PDF(Pubmed)
Abstract:
Seaweeds are colonized by a microbial community, which can be directly linked to their performance. This community is shaped by an interplay of stochastic and deterministic processes, including mechanisms which the holobiont host deploys to manipulate its associated microbiota. The Anna Karenina principle predicts that when a holobiont is exposed to suboptimal or stressful conditions, these host mechanisms may be compromised. This leads to a relative increase of stochastic processes that may potentially result in the succession of a microbial community harmful to the host. Based on this principle, we used the variability in microbial communities (i.e., beta diversity) as a proxy for stability within the invasive holobiont Gracilaria vermiculophylla during a simulated invasion in a common garden experiment. Independent of host range, host performance declined at elevated temperature (22°C) and disease incidence and beta diversity increased. Under thermally stressful conditions, beta diversity increased more in epibiota from native populations, suggesting that epibiota from non-native holobionts are thermally more stable. This pattern reflects an increase in deterministic processes acting on epibiota associated with non-native hosts, which in the setting of a common garden can be assumed to originate from the host itself.
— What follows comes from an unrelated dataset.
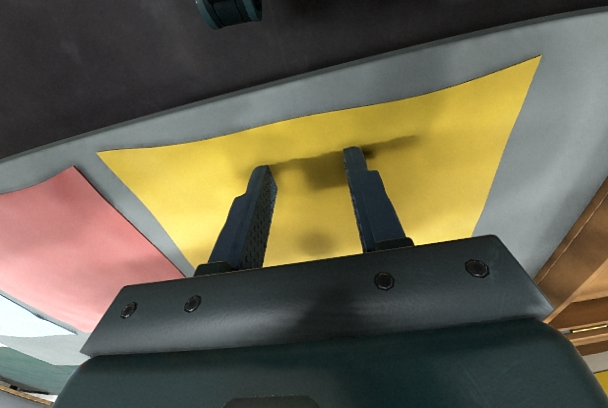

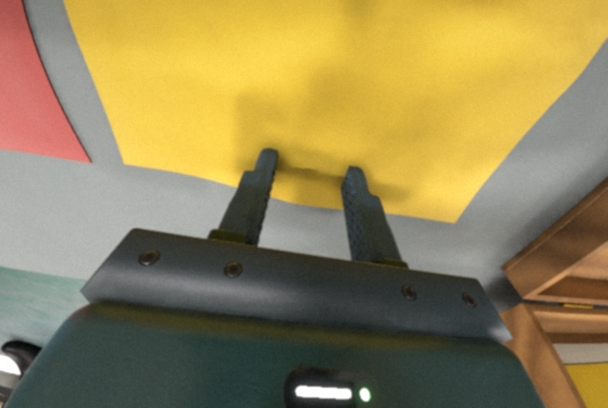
Therefore, these experimental data suggest that the invasion process may have selected for hosts better able to maintain stable microbiota during stress. Future studies are needed to identify the underlying host mechanisms.
摘要:
海藻被微生物群落定植,这可以直接与他们的表现联系起来。这个社区是由随机和确定性过程的相互作用形成的,包括holobiont宿主部署来操纵其相关微生物群的机制。安娜·卡列尼娜原理预测,当一个完整的人暴露在次优或压力条件下,这些主机机制可能会受到损害。这导致随机过程的相对增加,这可能潜在地导致对宿主有害的微生物群落的演替。基于这个原则,我们使用了微生物群落的变异性(即,β多样性)作为在普通花园实验中模拟入侵过程中侵入性完整的龙须菜内部稳定性的代表。独立于主机范围,在升高的温度(22°C)下,宿主性能下降,疾病发生率和β多样性增加。在热应力条件下,β多样性在本地种群的表观生物群中增加更多,表明来自非天然全生物的表生物群在热上更稳定。这种模式反映了作用于与非本地宿主相关的表观生物群的确定性过程的增加,在公共花园的设置中,可以假定它来自宿主本身。因此,这些实验数据表明,入侵过程可能选择了能够在应激期间更好地保持稳定微生物群的宿主。需要进一步的研究来确定潜在的宿主机制。